Upstaged by pairings for this week's U.S. Open, a guy with a bad wheel in a golf cart, four stiffs in golf's version of "Lost" and a losing horse, Justin Leonard took another step back from the chaos that was his career just over a year ago by winning his second Stanford St. Jude Championship, in a playoff against Masters champion Trevor Immelman and another guy who hadn't lost a playoff since, like, the day he was born, Robert Allenby.

While most everyone may have been focusing on Big Brown, the Big Kikuyu Challenge, the impending return of Mr. Big and the Big Traffic Jam that no doubt will swirl around Tiger Woods and Phil Mickelson at Torrey Pines, Leonard focused instead on the task at hand, preparing for the Open by practicing the patience he has learned, at least in part, from sport psychologist Dick Coop.

Three years ago Leonard won his first tournament in Memphis, going into the final round with a Tiger-like insurmountable eight-shot lead that very nearly got surmounted by David Toms. That time Leonard managed to crawl out the back door with a one-stroke win. Last year the '97 British Open champion began the season by missing six straight cuts and looking more than a little Lost himself. He went back to his longtime swing instructor, Randy Smith, and turned to Coop for help.

"All the credit goes to [Justin]," Coop says. "In some ways, he was trying too hard. Sometimes you try to grab a course and squeeze a score out of it and that doesn't work. He's learned a lot of patience." In fact, that was the topic of their dinner conversation Saturday night. Coop had walked the course with Leonard for three days and said watching him play was like watching, "a sailboat captain work his way around."

And, while TPC Southwind is more likely to be mistaken for Tunica Pines than Torrey Pines, as Leonard pointed out, "Par is a good score. And you got to come here this week and grind out a lot of pars, and that's certainly going to be part of the task next week."

This is not Leonard's first victory since the depths of his slump but, with all due respect to the Valero Texas Open, this leader board offered an impressive collection of ball-strikers. Immelman and Allenby tied Leonard at four-under 276, but Sergio Garcia, the recent king of the Players, and the reigning British Open champion, Padraig Harrington, were just a shot out of the playoff, along with Boo Weekley and a guy who escaped from Communist Czechoslovakia by swimming across a river, Alex Cjeka. Even Vijay Singh was in the hunt until he pulled a tee shot out-of-bounds on the 12th. "It was a milestone," Coop said of the victory. "If you can beat the guys he beat [today], you can beat anybody." See Tiger & Phil, above.

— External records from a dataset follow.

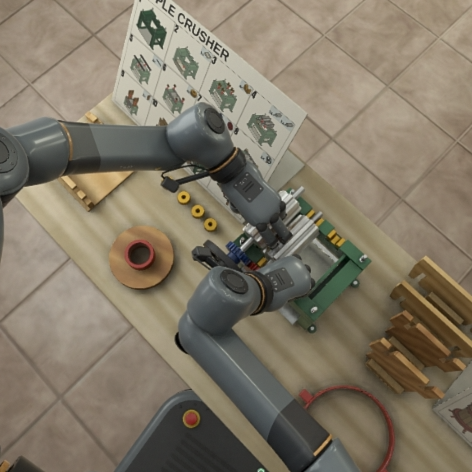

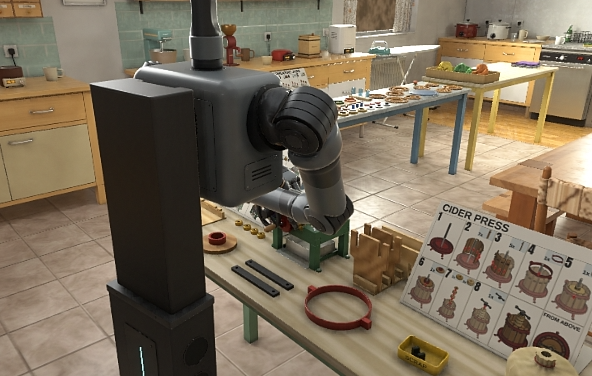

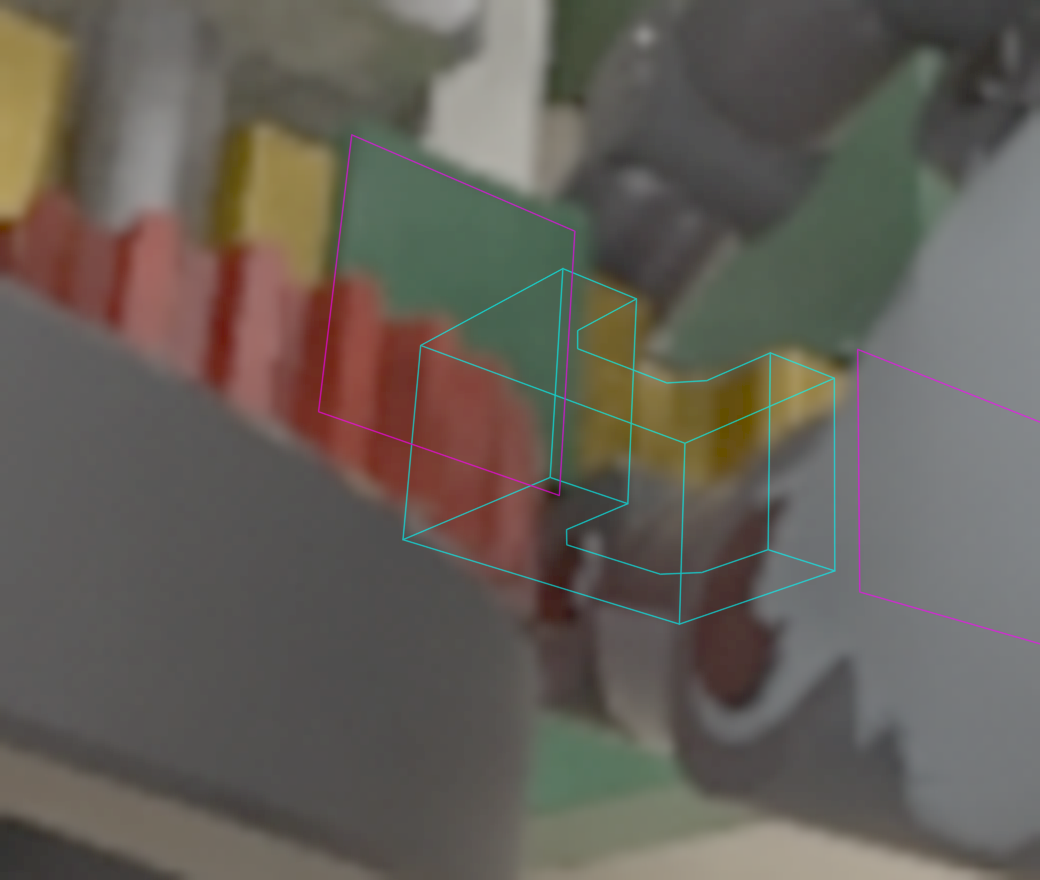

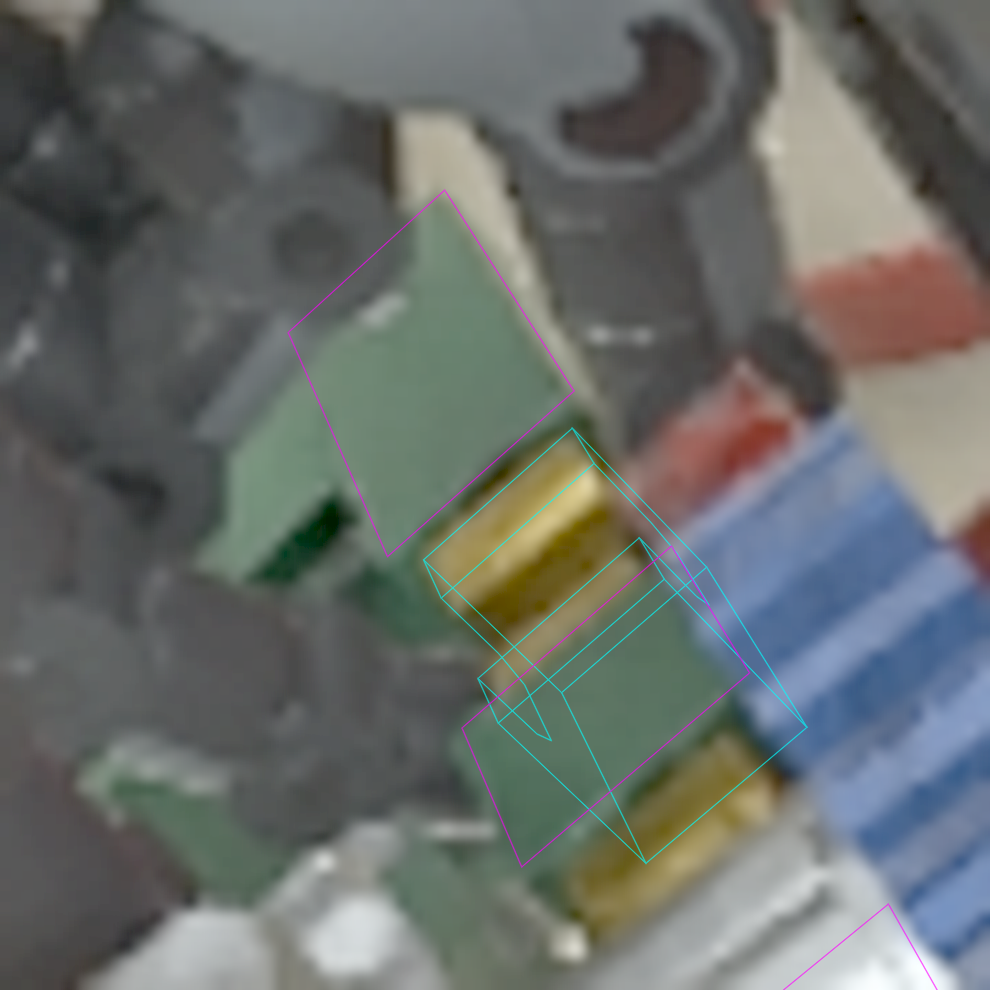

At various points Sunday, it seemed as if anyone who ate ribs at the Rendezvous had a chance to win. Tom Pernice Jr. shot the week's lowest round, a 63, to post at two under and couldn't leave town until Garcia finished one better. Allenby, who was the Elvis of playoffs with a 10-0 record until this trip to Memphis, finished birdie-par-birdie (lipping out on the 17th and hitting it to two feet at the last) to close with a 65 and make four under the mark. Weekley's bunker shot on the 17th landed in the cup and bounced out, and he finished at three under. Harrington burned the right edge of the cup on the 18th to wind up tied with Weekley and Garcia. Gavin Coles teed off on 18 at four under, hit his 3-wood in the right rough, his 5-iron in the greenside bunker and made double bogey.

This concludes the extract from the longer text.